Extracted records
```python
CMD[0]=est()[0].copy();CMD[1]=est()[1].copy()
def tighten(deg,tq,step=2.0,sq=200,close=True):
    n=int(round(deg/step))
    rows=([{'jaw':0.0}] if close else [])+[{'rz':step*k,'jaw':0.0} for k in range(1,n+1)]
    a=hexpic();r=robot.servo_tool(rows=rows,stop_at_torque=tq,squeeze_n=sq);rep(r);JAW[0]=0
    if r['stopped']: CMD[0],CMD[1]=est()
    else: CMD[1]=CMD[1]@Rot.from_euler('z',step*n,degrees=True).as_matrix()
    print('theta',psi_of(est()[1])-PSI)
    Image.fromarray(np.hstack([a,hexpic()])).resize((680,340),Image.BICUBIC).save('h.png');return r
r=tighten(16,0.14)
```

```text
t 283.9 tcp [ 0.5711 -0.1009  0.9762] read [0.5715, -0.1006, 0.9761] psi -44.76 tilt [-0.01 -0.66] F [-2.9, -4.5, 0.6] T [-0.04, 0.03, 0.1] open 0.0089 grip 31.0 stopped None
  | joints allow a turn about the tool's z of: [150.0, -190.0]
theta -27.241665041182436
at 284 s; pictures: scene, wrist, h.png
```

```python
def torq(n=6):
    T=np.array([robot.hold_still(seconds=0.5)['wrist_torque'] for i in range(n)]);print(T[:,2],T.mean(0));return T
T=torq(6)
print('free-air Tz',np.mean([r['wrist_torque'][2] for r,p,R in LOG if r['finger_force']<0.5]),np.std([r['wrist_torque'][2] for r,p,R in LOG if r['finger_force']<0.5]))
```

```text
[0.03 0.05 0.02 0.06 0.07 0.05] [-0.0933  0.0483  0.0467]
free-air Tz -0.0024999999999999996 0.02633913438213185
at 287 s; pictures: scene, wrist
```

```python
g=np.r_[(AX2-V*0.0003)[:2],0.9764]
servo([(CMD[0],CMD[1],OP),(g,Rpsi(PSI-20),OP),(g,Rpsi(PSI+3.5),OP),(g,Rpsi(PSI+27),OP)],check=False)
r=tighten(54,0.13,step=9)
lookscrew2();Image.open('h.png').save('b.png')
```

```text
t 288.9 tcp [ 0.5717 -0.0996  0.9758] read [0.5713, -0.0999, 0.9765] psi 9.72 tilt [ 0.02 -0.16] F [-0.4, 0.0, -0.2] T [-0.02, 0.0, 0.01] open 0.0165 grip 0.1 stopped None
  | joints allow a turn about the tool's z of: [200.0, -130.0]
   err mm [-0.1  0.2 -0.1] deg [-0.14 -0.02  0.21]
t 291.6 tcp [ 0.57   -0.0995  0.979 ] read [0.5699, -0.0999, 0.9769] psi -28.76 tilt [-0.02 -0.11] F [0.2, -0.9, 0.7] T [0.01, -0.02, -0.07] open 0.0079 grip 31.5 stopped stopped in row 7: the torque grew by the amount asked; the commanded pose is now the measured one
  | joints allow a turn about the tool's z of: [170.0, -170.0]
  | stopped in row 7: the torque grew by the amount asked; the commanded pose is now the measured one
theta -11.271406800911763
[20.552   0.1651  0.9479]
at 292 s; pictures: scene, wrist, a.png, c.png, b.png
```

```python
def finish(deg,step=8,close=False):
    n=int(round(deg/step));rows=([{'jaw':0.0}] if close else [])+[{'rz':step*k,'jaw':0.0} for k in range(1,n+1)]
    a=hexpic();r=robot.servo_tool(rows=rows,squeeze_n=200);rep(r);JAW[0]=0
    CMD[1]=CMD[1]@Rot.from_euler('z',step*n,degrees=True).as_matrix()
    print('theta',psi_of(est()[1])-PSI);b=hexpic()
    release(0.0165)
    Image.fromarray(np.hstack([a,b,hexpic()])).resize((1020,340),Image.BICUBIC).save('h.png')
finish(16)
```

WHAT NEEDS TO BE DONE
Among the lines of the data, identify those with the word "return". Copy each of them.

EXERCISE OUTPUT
    Image.fromarray(np.hstack([a,hexpic()])).resize((680,340),Image.BICUBIC).save('h.png');return r
    T=np.array([robot.hold_still(seconds=0.5)['wrist_torque'] for i in range(n)]);print(T[:,2],T.mean(0));return T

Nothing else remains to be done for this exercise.